One other company in a similar situation as Lilly is New Jersey-based Merck & Co. Inc. The U.S. patent on its best-seller
Singulair will expire in 2012. Meanwhile, generic drug companies have started patent fights on four other Merck drugs, including
some of its fastest-growing products.

Charles Anthony Butler, a pharmaceutical analyst at Barclays Capital, agrees that generic drugmakers have been more aggressive
in the last decade, particularly since Barr Laboratories’ 2000 victory over Lilly that broke the patent on the iconic antidepressant
Prozac.

"Ten years ago, it was discussed, but I didn’t really know much about it," Butler said. "The situation with
Barr Labs and Prozac really caught a lot of people’s attention. I think that’s when the dam broke."

Patent cases are typically as complex as the science behind the drugs. Drugmakers like Lilly can patent a product in various
ways, either based on the chemistry of the drug, on the way it is used, or on the process used to make it. Generic companies
often argue that what drugmakers’ claimed as a new invention was obvious or offered no advance on science already in the public
domain.

Hard to handicap

Analysts say it’s incredibly hard to predict the outcome of patent cases, but they typically bet against the generics.

"We tend to give the benefit of the doubt to the innovator," Funtleyder said. "It’s very hard to handicap.
We’ve tried hiring lawyers and judges and they don’t know."

The most aggressive generic company is Israel-based Teva Pharmaceutical Industries Ltd., which is in the process of acquiring
Barr. Lilly is engaged with Teva in fights over Alimta, another cancer drug Gemzar and an osteoporosis drug Evista.

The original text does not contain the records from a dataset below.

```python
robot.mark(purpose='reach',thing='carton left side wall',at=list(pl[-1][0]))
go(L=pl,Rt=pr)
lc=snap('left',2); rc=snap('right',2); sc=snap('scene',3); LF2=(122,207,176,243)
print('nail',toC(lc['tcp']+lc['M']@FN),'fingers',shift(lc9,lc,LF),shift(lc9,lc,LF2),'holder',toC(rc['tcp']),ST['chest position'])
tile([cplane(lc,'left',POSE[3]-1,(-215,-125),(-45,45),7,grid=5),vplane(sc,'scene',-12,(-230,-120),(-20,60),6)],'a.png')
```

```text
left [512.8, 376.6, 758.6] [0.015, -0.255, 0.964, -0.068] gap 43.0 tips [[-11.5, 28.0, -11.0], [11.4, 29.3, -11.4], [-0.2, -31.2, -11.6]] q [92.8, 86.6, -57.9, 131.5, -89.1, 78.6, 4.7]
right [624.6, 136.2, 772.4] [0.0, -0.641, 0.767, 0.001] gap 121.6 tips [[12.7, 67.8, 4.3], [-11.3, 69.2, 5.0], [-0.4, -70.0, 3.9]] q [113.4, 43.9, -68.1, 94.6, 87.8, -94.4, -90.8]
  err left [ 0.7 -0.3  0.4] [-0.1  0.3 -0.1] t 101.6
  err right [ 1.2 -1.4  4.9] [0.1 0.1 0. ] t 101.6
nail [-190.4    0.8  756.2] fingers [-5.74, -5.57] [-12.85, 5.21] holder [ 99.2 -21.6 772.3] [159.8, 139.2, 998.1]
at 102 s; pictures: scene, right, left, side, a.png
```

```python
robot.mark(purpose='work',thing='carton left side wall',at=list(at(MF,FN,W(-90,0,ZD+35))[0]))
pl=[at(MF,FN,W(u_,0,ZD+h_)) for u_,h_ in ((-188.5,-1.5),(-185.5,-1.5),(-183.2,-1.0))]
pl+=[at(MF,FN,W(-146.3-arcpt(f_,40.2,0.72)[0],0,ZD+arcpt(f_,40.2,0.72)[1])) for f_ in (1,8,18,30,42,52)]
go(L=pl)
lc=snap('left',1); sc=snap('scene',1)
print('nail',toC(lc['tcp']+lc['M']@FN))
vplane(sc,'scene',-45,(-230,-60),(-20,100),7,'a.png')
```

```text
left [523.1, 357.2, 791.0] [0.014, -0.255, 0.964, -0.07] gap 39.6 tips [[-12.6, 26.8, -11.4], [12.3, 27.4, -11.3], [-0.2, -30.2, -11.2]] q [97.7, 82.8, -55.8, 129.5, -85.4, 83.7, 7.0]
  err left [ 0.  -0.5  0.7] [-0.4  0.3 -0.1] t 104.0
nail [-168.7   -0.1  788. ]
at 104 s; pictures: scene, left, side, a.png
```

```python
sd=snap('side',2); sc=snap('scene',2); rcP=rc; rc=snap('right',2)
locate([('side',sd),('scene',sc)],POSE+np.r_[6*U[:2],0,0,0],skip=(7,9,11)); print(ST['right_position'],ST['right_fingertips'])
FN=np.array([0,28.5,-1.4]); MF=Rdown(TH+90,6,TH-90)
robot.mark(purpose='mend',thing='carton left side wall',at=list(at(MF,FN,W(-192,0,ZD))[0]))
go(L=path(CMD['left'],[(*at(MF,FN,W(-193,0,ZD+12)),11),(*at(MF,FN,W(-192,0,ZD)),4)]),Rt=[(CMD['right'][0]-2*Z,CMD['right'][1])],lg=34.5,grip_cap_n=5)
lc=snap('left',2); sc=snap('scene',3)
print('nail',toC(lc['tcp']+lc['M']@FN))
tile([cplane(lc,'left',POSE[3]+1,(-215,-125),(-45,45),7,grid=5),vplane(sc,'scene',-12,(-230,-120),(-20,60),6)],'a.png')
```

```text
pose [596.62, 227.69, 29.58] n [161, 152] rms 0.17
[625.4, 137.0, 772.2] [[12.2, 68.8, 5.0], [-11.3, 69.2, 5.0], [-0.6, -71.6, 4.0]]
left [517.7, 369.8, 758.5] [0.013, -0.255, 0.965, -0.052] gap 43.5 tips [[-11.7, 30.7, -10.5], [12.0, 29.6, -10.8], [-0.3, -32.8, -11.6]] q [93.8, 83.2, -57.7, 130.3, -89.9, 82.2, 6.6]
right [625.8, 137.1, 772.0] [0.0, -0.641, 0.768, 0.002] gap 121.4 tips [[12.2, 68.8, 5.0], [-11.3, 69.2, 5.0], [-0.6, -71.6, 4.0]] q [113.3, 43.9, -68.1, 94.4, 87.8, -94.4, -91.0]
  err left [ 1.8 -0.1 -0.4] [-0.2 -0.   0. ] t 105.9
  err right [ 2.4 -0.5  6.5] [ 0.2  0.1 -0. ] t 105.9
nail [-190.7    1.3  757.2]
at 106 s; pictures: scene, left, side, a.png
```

Teva has made a practice of launching generic copies of a drug even before it has won a court victory.

These moves, called "at-risk launches" because Teva can pay up to triple damages if it fails to break a patent,
have forced some pharma companies into early settlements. For example, Sanofi-Aventis SA decided to settle with Teva out of
court over a challenge to its allergy pills Allegra-D and Nascort. In exchange for royalty payments, Teva agreed to wait until
June 2011 before selling generic copies.

According to a count by Bloomberg News, Teva has successfully pulled off 13 at-risk launches since 2004.

Teva and Lilly could face off in this way next year over Evista. Teva already won tentative approval from the FDA to launch
a generic version of Evista, whose patents begin to expire in 2012. Evista generated sales of $1.1 billion last year.

That launch has been stayed until March 9 — the same day Lilly and Teva are scheduled to start a court trial over the
patent.

Neither company is commenting on the case. But some analysts are watching it closely.

Goldman Sachs & Co. analyst Jami Rubin cites the potential patent litigation over Evista as one of two key risk factors
facing Lilly, according to a Nov. 6 research report.

Boris, the Citigroup analyst, devoted an entire research note to Lilly’s patent risks.

"We rate Lilly High Risk, largely because of a period of considerable generic risk in 2011-13 that is mitigated in part
by a solid drug pipeline," he wrote Nov. 16.

"The company also faces a number of [other] patent challenges (Gemzar, Evista, Cymbalta), which may negatively impact
earnings depending on their outcomes."